Economist Ross McKitrick
Economist Ross McKitrick
The dire climate prediction made by former NASA scientist James Hansen "significantly overstates the warming" observed in the real world since the 1980s, according to an analysis.

Economist Ross McKitrick and climate scientist John Christy found observed warming trends match the low-end of what Hansen told Congress during a hearing on global warming organized by then-Congressman Al Gore.

"Climate modelers will object that this explanation doesn't fit the theories about climate change," the two wrote. "But those were the theories Hansen used, and they don't fit the data. The bottom line is, climate science as encoded in the models is far from settled."

Cato Institute climate scientists Patrick Michaels and Ryan Maue wrote that "surface temperatures are behaving as if we had capped 18 years ago the carbon-dioxide emissions responsible for the enhanced greenhouse effect."

"But we didn't. And it isn't just Mr. Hansen who got it wrong," Michaels and Maue wrote in The Wall Street Journal in June.

The WSJ op-ed set off a fierce debate over the accuracy of Hansen's predictions. Several media reports interviewing climate scientists claimed Hansen's predictions - issued in 1988 - were pretty much correct.

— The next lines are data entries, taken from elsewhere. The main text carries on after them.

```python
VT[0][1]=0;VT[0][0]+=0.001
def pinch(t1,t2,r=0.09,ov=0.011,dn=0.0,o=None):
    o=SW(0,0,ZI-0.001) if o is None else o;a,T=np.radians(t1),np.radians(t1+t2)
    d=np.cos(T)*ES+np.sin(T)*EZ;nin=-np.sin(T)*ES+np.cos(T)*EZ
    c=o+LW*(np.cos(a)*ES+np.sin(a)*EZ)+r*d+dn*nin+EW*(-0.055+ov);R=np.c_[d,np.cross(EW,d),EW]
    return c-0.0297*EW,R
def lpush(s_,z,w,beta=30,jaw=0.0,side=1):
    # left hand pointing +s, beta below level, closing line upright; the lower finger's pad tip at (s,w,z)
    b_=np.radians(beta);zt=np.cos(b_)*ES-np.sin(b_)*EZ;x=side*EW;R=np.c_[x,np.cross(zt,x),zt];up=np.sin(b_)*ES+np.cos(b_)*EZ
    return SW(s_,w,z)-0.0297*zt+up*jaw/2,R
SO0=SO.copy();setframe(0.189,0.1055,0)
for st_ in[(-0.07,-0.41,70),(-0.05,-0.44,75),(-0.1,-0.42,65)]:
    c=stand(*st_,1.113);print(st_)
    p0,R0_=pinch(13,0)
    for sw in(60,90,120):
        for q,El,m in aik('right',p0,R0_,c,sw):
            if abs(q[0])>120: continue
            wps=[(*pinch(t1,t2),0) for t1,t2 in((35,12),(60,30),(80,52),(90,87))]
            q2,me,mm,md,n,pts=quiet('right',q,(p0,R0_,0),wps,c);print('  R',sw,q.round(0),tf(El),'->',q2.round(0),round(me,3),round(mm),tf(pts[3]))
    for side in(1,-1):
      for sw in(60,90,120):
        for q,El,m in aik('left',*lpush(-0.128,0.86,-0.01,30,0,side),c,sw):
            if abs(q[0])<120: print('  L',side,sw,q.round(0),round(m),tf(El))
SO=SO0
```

Hansen's dire global warming predictions turned 30 this year, sparking fawning media coverage of their accuracy. The so-called "godfather" of global warming even told The Associated Press "I don't want to be right in that sense."

Some scientists moved the goalposts and argued even though Hansen's temperature predictions were off, he got the radiative forcing from greenhouse gas emissions correct.


However, McKitrick and Christy's analysis takes into account such objections, pointing out that Hansen's prediction of carbon dioxide emissions were actually close to what was observed - there just wasn't much warming.

It turns out Hansen's middle-of-the-road projection of global warming, known as Scenario B, only takes carbon dioxide emissions into account, but still showed too much warming, McKitrick and Christy wrote.

"What really matters is the trend over the forecast interval, and this is where the problems become visible," McKitrick and Christy wrote, noting Hansen's top two scenarios "significantly overstates the warming."

Hansen's predictions also did not include the incredibly strong El Nino warming events, including the most recent one that peaked in 2016. Likewise, Hansen's predictions also included volcanic eruptions that depressed global temperatures.

"Thus, to make an apples-to-apples comparison, we should remove the 2015 volcanic cooling from Scenarios B and C, and add the 2015/16 El Nino warming to all three Scenarios," McKitrick and Christy wrote. "If we do that, there would be a large mismatch as of 2017 in both A and B."